殷函子笑眯眯道:「是給你選道侶之事,我已將請帖發了出去。也將此事告知了門內上下,大家都表示很期待。」

「父親,我有些話想和你單獨說。」殷尋問鄭重道。

「好。」殷函子反手扣門,把阮昧知和居譽非關在了外邊。

阮昧知和居譽非杵在門外大眼瞪小眼……

阮昧知沒好氣道:「你來干嘛?」

居譽非好聲好氣道:「明面上的理由是關心少主,看看有沒有能效力之處。私下理由是來圍觀貔貅,要是有機會就采點血拔根毛什么的。」

「有我在,你別想有任何獲。」阮昧知擺出容嬤嬤臉。

「不,我已經斬獲頗豐了。」居譽非眯起眼,笑得意味深長。拜之前的偷聽所賜,他終於找到讓殷尋問和阮昧知分開的辦法了。

119、悲催戀愛路

「你什么意思?」阮昧知警惕地後退兩步。擦,居然笑這么淫.盪,賭一根黃瓜,這實驗狂肯定在憋著什么壞!

「我不過是想說,噬仙藤的實驗已經成功了。」居譽非無辜地眨眨眼,要把人忽悠進坑里,總是要先謀取些受害人的信任才好:「多虧了你提供的構想和相關材料,我才能如此獲益。我准備給自己移植噬仙藤,需要你在旁協助?」

「成功了?!」阮昧知驚喜非常。

居譽非點點頭道:「實驗體十九號所吸取的各屬性真元經由噬仙藤轉化,成為了同一屬性的真元,聚集丹田後,在一個月的觀察期內,並未出現任何不穩定的狀況。七日前我強行為他灌注真元,迫使他進階。實驗體十九號在毫無准備的情況下,順利度過心魔。所以我認為,用噬仙藤轉化駁雜真元以規避進階風險的計劃應該是可行且安全的。若一個月後,十九號並無不良反應出現,我便准備給自己移植噬仙藤。」

「你這樣貿貿然給自己移植是不是太沖動了?我覺得你還是再仔細斟酌一下比較好。」阮昧知謹慎道。他倒不是怕居譽非受傷,而是怕害了龍驚千,畢竟將來要是出現什么問題,居譽非能及時自救,龍驚千卻未必。

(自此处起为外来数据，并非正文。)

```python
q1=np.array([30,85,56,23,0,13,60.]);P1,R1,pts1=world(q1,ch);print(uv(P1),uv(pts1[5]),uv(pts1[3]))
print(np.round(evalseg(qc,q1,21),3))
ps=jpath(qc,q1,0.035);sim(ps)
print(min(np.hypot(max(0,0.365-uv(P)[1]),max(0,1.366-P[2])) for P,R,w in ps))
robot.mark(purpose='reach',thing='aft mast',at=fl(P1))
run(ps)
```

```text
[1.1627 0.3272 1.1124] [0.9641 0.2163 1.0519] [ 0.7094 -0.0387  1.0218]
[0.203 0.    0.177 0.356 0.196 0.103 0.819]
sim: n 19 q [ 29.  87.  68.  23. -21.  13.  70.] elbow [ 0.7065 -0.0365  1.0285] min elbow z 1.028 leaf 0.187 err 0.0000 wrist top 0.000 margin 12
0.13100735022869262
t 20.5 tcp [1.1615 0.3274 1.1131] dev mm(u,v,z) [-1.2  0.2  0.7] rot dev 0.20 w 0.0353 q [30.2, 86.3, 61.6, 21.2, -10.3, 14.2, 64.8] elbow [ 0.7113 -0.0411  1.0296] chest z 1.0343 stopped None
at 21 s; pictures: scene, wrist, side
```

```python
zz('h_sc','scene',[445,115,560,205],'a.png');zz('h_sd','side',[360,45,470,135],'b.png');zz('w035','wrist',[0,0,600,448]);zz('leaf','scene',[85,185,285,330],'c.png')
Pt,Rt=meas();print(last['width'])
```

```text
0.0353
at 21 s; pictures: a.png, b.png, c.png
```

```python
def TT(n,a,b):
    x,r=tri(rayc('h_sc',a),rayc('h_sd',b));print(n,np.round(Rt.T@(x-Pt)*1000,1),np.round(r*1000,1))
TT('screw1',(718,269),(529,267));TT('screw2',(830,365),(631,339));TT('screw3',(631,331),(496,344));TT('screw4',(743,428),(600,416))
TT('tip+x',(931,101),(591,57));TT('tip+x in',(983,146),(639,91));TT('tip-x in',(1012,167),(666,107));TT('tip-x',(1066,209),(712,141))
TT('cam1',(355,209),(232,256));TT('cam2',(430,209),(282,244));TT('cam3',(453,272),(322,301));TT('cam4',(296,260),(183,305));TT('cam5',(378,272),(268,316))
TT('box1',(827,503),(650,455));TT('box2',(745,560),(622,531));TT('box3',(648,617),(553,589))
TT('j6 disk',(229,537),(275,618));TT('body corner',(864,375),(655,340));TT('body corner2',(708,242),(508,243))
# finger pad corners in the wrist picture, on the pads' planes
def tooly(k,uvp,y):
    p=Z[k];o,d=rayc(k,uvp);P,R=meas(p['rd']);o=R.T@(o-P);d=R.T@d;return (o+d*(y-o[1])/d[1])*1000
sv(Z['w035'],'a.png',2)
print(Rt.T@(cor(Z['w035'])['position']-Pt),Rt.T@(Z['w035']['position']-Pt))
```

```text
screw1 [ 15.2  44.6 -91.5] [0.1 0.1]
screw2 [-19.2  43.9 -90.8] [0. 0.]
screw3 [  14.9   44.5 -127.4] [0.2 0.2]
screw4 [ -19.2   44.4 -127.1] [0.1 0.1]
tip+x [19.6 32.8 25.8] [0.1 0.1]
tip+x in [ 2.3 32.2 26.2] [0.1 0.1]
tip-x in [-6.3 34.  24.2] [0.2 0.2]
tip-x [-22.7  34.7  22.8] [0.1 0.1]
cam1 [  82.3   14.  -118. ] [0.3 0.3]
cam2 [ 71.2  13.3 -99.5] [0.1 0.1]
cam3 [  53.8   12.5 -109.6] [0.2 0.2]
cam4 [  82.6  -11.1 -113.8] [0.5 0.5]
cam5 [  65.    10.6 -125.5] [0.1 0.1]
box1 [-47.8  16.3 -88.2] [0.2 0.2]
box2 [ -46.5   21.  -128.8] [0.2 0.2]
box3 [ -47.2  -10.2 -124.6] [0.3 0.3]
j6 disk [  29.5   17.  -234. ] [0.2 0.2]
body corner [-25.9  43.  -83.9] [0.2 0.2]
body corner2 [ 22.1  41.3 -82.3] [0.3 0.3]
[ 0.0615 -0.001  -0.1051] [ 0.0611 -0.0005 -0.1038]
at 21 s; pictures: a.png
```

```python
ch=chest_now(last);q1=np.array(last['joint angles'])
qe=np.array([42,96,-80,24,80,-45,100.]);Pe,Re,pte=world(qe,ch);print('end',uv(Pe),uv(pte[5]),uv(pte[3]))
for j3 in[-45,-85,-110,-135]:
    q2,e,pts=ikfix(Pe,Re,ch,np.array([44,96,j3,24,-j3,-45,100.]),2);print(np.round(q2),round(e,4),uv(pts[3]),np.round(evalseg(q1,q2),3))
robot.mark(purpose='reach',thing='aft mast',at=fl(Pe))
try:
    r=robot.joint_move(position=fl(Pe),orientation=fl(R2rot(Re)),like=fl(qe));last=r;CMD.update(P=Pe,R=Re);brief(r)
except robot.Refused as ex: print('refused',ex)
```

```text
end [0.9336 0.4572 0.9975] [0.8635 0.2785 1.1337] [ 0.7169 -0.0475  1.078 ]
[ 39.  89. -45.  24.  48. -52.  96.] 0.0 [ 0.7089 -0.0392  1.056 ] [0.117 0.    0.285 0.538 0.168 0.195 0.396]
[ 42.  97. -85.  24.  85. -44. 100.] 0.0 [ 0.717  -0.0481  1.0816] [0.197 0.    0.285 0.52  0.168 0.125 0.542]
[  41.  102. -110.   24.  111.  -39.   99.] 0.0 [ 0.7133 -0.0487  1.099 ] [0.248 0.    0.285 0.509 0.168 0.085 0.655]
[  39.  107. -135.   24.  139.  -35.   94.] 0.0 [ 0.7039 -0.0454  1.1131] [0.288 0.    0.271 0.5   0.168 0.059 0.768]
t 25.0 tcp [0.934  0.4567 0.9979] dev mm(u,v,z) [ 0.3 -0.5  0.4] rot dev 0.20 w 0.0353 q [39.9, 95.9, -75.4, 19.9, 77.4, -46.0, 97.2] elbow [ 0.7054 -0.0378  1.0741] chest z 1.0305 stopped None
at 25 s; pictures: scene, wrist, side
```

居譽非愣了一愣,隨即輕輕勾起唇角,如春日柳絮,柔和而模糊:「應該沒問題,畢竟十九號並非唯一樣本,之前的幾個實驗體已經驗證過大部分的問題了。」

「那行,回頭你給我看看研究記錄,我倆一起參詳參詳。」阮昧知拍拍居譽非的肩,贊嘆道:「還是你厲害,我研究了那么久都沒頭緒,結果你三下五除二就給搞出來了,果然術業有專攻啊。」

居譽非被順毛捋了一把,愜意地半眯起眼,得瑟微笑。

商量完畢,阮昧知果斷回手,走到卧房門前,跟壁虎似的趴在門上,企圖偷聽,可惜一無所獲。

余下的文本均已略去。